Richard Stone, Strategic Partner Program Manager, Progress
Ignorance Is No Excuse
The most important steps MSPs can take to prepare for 2018 is to educate themselves on the market. Understanding the competitive landscape in your field, why certain suppliers win specific types of opportunities, and knowing the best of breed in your space (and that doesn’t mean who has the highest SPIFF that month) is critical for success. If you want long-term success in this rapidly changing world, you must understand your customer’s needs and the real, viable technologies that can solve them.
MSPs must also identify newer revenue streams and how to make money after a sale. For example, if they’re selling an SD-WAN service, how do they wrap their other services around it and create additional revenue streams beyond that?
Cybersecurity Goes to Washington
With major cyberattacks like WannaCry and the breach at Equifax getting the attention of lawmakers, it is only a matter of time before we starting seeing more cybersecurity companies be called to testify before congress. So far, victim organizations have taken the brunt of criticism from politicians and the press, but less attention is being paid to the companies promising to secure the sensitive data in the first place. There will be a moment when security vendors are asked to explain why their products weren’t able to live up to the promises of their marketing departments, which will have a serious impact about how we talk about the capabilities of security solutions.
MSPs Better Watch Their Backs
Transformative new applications and delivery models based on cloud technology will continue entering the market. Businesses will have more choices – often a confusing array of choices – that savvy MSPs will see as an opportunity…We’re also going to see a lot more attempted disintermediation by ISVs, ISPs, and other vendors with cloud capabilities. Put in simpler terms, some companies will try to eat the unwary MSP’s lunch. In order to survive and thrive, MSPs will need to do much more than simply be an “outsource IT” service offering. IT as a Service will drive stickiness and growth for MSPs that focus on delivering business value and not just IT resources.

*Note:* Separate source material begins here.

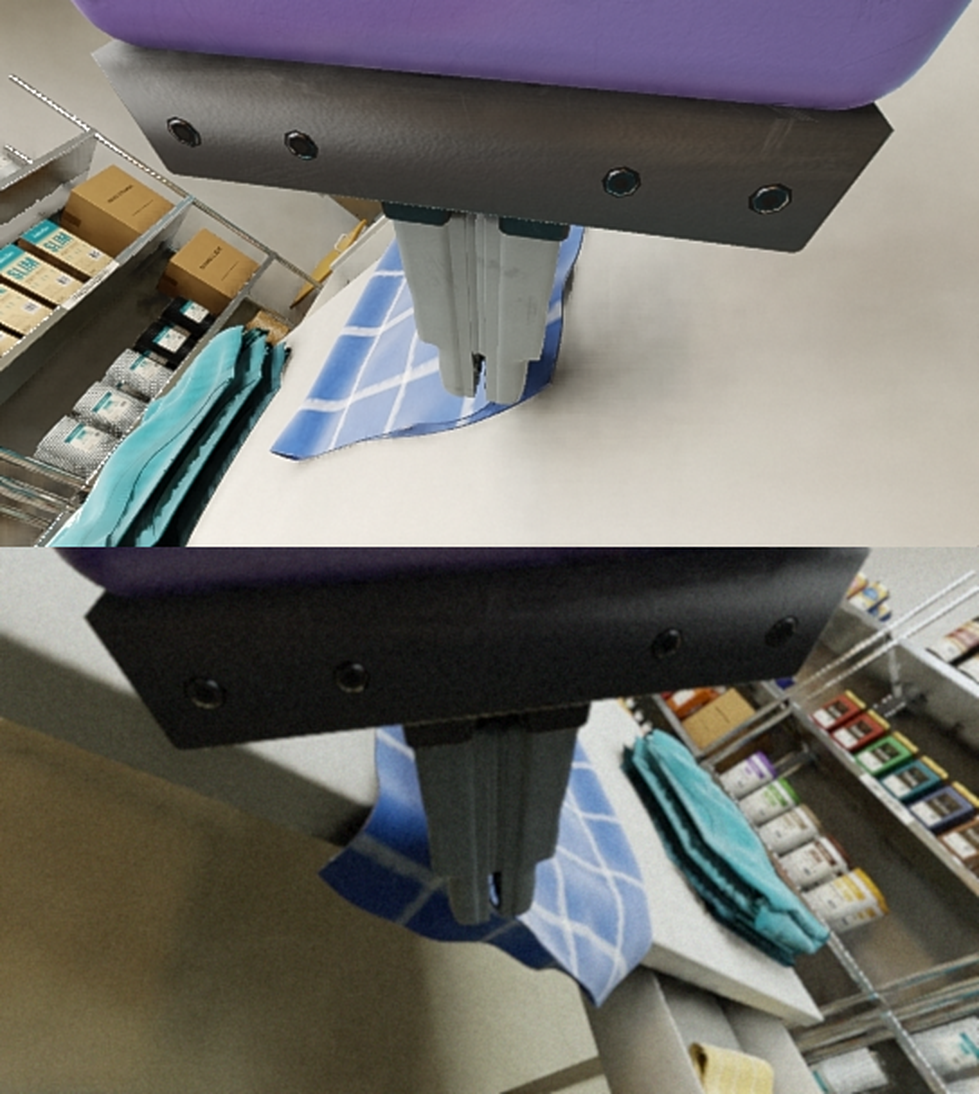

Customer Demand = Channel Opportunity
In 2018, channel partners will have to cope with more emerging technologies being added to their customers’ wish lists. This combined with needing to justify their value to their customers’ operations, while dealing with flat or declining budgets, will increase the challenges in the channel. Next year, the future is all about simplifying hybrid IT. As more and more organizations adopt a hybrid cloud model, they will look for solutions that allow them to utilize their apps created for on-prem to run in the cloud, which will be a game changer for end users, channel partners and MSPs globally.
Wi-Fi Elevates the Analytics Game
In the wireless space, such as enterprise Wi-Fi networks, managed services are a great opportunity for today’s Internet service providers (ISPs), Value Added Resellers (VARs) and System Integrators (SIs) to step in and fulfil diverse and profitable needs. To succeed, MSPs must address not only the overt need of this unmanaged IT segment, but also the less obvious need – the underlying anxieties that prospective MSP customers can experience when they outsource their IT needs, including feeling of loss of network control; concerns on data privacy and access to data; visibility to critical performance indicators of the overall health of their network; and a need for actionable insights making the businesses operations profitable…MSPs that understand these inherent business drivers can offer marketable insights beyond daily IT needs, gaining competitive advantage and increasing the rate of onboarding managed businesses.